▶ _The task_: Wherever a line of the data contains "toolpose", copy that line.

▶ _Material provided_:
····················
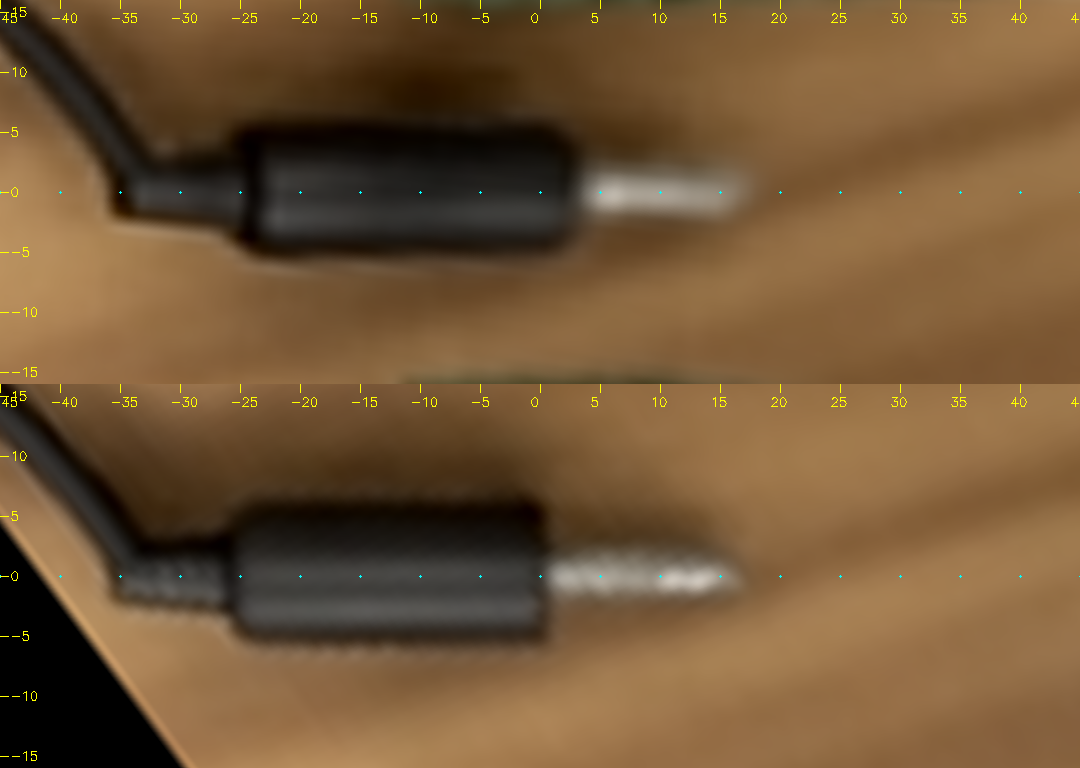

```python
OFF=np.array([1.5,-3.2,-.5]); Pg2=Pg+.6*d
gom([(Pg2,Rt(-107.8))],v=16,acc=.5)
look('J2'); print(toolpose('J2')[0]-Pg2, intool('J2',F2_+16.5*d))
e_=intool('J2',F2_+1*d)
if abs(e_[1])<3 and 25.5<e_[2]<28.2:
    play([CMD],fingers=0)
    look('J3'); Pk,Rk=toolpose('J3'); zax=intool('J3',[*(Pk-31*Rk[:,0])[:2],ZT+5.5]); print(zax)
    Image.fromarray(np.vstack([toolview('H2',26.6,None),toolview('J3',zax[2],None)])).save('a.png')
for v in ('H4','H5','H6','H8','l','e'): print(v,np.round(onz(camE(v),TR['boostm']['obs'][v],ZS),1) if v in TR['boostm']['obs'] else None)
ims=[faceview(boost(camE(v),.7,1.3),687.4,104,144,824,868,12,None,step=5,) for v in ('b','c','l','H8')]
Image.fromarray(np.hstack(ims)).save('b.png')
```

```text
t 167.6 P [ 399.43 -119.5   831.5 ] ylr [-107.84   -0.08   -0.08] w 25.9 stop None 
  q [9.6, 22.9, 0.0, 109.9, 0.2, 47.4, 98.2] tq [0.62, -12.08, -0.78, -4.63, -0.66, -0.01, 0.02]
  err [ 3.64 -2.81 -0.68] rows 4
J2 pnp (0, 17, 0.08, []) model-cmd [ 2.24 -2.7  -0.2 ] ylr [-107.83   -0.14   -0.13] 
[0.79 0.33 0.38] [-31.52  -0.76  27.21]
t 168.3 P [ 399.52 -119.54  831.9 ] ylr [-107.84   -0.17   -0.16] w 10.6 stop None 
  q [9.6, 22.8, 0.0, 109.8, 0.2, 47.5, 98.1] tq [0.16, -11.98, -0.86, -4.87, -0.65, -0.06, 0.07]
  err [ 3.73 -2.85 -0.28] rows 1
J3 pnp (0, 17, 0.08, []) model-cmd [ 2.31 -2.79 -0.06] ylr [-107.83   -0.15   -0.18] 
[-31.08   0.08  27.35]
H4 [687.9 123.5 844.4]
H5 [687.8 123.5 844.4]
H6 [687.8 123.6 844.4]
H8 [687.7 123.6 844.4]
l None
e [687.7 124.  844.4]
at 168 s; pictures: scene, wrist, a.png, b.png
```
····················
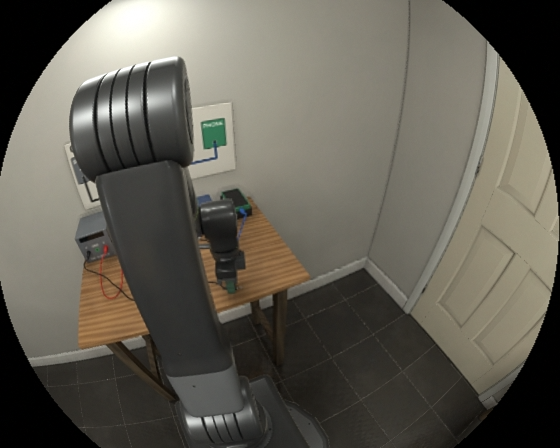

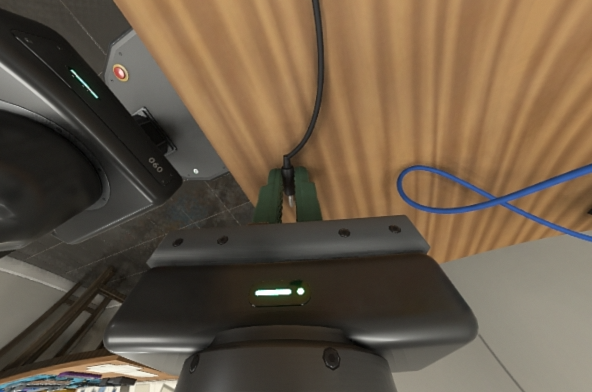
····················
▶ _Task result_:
look('J2'); print(toolpose('J2')[0]-Pg2, intool('J2',F2_+16.5*d))
    look('J3'); Pk,Rk=toolpose('J3'); zax=intool('J3',[*(Pk-31*Rk[:,0])[:2],ZT+5.5]); print(zax)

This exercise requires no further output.